Dove posso trovare informazioni aggiornate sul Paese che intendo visitare?

L’Unità di Crisi mette a disposizione degli utenti una banca dati in cui vengono pubblicate in tempo reale, articolate per singoli Paesi, tutte le informazioni di cui dispone il Ministero degli Esteri circa la situazione di sicurezza, il regime politico, le formalità d’ingresso, doganali e valutarie, i recapiti delle rappresentanze diplomatiche e consolari italiane, la situazione sanitaria, ecc. Le predette informazioni sono accessibili consultando il sito istituzionale: http://www.viaggiaresicuri.mae.aci.it/ oppure chiamando il numero 0039 06 491115 attivo tutti i giorni 24 ore su 24 anche dall’estero.
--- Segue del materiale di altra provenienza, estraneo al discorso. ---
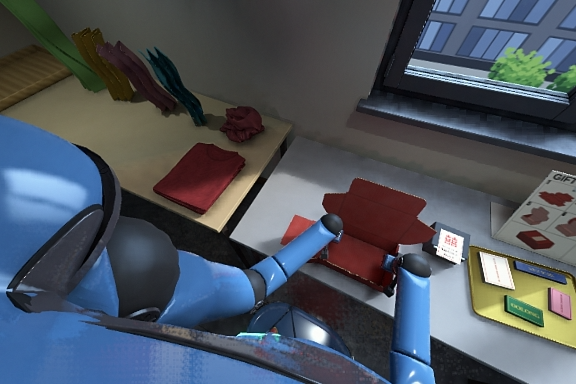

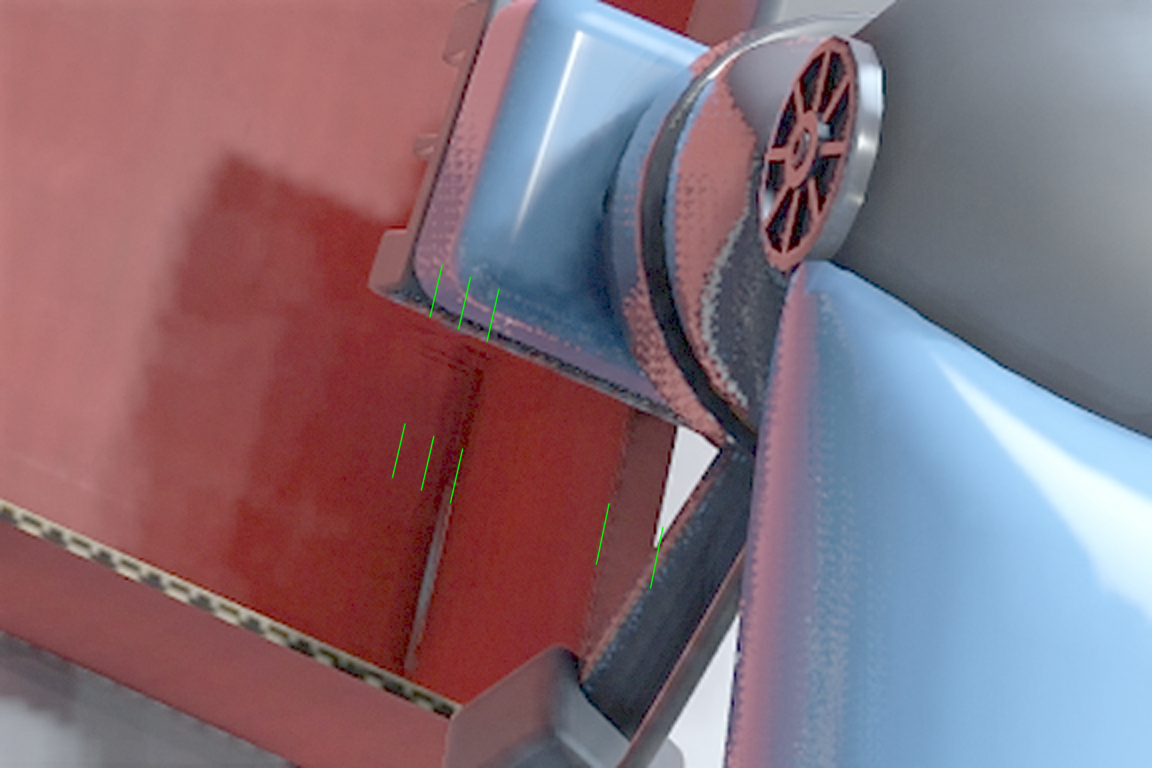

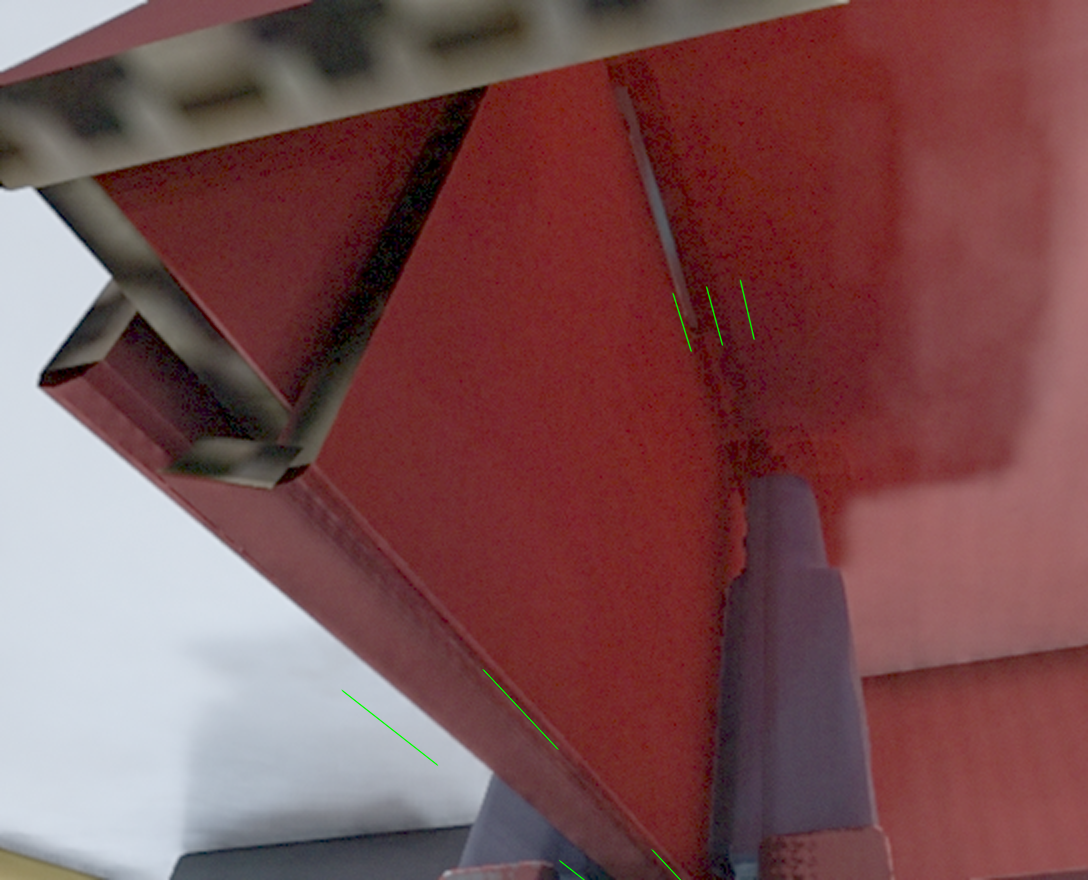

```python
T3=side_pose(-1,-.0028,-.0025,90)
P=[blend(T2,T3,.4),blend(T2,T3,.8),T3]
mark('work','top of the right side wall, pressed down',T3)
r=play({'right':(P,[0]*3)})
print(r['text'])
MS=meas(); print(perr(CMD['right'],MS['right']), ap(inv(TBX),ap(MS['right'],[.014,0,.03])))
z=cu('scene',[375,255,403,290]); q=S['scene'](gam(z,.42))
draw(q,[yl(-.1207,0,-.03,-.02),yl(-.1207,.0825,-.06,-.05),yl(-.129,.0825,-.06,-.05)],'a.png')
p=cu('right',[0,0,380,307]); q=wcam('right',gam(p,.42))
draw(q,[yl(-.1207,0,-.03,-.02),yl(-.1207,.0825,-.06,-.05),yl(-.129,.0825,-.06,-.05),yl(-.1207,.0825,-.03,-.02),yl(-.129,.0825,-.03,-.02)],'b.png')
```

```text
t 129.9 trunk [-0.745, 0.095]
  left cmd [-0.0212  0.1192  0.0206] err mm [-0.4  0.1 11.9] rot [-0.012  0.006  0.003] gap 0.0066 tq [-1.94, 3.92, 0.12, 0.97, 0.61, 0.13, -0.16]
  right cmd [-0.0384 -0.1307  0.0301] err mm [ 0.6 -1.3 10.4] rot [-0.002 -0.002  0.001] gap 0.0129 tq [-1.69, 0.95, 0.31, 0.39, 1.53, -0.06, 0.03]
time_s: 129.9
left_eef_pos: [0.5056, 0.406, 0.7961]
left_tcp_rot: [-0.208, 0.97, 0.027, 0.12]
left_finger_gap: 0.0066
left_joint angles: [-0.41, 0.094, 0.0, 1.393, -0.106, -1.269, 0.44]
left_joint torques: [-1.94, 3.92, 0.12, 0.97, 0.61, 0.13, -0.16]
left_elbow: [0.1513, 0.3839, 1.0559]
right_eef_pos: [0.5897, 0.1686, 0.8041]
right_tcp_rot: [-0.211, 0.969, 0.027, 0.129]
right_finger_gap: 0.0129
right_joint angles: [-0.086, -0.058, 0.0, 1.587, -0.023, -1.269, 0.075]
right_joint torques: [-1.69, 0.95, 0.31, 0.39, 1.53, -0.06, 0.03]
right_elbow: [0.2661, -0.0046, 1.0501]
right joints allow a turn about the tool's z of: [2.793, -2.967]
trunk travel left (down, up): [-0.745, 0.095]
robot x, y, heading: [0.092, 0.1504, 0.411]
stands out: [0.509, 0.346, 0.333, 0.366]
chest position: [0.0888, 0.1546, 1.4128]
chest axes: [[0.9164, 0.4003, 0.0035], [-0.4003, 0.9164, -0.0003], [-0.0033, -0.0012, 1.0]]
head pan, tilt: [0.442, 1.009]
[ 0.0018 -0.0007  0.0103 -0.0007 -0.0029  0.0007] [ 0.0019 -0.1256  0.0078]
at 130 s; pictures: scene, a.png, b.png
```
Va segnalato tuttavia che le situazioni di sicurezza in particolare, ma anche le misure normative e amministrative in vigore in tali Paesi, possono rapidamente variare e che, nonostante la massima attenzione nel reperire e verificare le informazioni, i dati sono suscettibili di modifiche e aggiornamenti. Sulla base di tali considerazioni è demandata poi ai singoli viaggiatori ogni decisione in merito al viaggio da intraprendere.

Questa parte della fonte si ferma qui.